日々の診療の中で、ふと「熱量の違い」を感じる瞬間があります。
限られた時間の中で患者さんに関わる衛生士たち。
その中で、自分はもう少し丁寧に、もう一歩踏み込みたいと思うことがあります。
でも、周囲にはそこまでこだわらない人もいて、少し孤独を感じることも。
(あれ、もしかして私だけジェットコースターに乗ってる…?と思う瞬間もあります、私はいつも診療内を小走り💦)
今の職場に入ってDHスタッフに、くかるさんって、せっかちなんですか?と少し笑われました😅
① 効率と丁寧さのバランスで自分らしい関わりを模索する
「アポイントの時間はDHが決めていいよ」とはいうものの、実際は15分、30分で回してほしいというのが現場の本音。
その時間で予約をとることが評価される現場…
保険診療中心では「効率よく回すことも大切だ」と十分理解しつつも、目の前の患者さんの小さな変化を見逃したくないという自分がいます。
「丁寧にやりたい自分」と「効率良くやるDHが評価される現場」とのギャップに、「早く出来ないのではなくて、もうそういう予防したくないから転職したのにー!」と心の中で少し複雑な思いがありつつも、笑ってやり過ごす瞬間もあります。

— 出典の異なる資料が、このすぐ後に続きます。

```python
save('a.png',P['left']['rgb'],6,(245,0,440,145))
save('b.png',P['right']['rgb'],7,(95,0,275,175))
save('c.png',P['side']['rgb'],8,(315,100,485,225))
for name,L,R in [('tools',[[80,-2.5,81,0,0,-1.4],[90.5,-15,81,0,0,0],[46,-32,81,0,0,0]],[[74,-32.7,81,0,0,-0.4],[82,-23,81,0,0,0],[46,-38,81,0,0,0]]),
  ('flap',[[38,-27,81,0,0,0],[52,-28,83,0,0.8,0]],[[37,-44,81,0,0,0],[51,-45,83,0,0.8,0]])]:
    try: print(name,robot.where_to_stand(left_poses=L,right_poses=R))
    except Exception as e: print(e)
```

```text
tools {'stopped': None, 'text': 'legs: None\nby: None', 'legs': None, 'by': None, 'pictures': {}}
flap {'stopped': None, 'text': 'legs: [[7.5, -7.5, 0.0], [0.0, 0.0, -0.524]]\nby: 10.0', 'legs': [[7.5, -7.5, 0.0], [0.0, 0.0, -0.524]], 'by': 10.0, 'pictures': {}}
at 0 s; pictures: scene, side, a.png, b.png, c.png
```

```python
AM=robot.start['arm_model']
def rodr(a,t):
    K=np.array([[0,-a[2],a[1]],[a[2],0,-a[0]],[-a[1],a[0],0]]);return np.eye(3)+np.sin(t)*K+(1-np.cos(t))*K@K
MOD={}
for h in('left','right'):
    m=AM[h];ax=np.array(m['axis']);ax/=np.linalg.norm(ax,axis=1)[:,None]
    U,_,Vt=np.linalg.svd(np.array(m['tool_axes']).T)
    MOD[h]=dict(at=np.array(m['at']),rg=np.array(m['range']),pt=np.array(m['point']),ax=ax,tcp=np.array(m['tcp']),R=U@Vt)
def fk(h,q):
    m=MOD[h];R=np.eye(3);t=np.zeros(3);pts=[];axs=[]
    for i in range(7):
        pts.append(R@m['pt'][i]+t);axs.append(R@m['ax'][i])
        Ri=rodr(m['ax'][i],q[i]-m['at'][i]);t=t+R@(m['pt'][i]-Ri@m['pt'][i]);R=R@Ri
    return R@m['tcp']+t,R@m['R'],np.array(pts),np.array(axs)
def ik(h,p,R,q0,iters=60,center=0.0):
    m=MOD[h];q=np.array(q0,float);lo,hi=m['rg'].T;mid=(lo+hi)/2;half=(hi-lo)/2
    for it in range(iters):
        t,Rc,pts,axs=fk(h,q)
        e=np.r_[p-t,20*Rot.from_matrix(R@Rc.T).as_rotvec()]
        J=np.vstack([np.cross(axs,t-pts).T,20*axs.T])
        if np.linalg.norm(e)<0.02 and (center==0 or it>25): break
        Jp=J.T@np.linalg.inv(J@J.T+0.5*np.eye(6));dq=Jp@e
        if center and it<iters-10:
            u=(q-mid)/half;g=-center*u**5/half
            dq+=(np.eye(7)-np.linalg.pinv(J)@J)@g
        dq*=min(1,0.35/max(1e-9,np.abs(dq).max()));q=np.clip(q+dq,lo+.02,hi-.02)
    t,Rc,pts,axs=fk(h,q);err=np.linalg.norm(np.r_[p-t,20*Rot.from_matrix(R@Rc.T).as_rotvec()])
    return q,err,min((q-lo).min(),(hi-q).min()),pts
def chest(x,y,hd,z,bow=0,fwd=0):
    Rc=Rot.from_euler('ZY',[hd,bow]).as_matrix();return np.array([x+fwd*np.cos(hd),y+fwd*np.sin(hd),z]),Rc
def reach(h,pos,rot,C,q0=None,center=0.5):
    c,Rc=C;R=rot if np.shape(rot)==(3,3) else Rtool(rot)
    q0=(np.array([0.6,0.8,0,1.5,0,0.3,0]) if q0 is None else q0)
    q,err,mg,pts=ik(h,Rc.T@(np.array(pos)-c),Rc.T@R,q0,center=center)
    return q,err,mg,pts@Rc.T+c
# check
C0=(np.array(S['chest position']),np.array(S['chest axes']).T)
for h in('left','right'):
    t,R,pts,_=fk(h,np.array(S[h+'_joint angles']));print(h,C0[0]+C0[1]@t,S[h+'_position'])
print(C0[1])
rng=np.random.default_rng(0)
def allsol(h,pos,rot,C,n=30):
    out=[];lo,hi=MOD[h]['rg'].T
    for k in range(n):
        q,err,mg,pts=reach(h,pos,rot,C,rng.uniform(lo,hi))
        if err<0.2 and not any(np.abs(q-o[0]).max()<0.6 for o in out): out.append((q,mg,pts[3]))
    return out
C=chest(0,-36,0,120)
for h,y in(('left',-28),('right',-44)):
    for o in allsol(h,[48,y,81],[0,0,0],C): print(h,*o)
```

例えば、ブラッシング習慣が少し変わった患者さんに気づいたとき。他の衛生士は保健指導等は省いて「時間が来たので次へ」と動く中、つい「ここ、もう少し説明したい…」と思ってしまう。次の患者さんから5分だけもらおうと思ったら、患者さんのやる気が上がってきていっぱい質問してきてしまった(もうすでに時間オーバーしてる今になって😂)
患者さんが小さな変化に気づいて笑顔になった瞬間や、前担当DHから引き継いだ、ずっと目標値未達成の歯周病の患者さん。目標値達成した時『やっぱり丁寧に関わってよかった』と心でガッツポーズ、いや、ホントにガッツポーズしちゃいます。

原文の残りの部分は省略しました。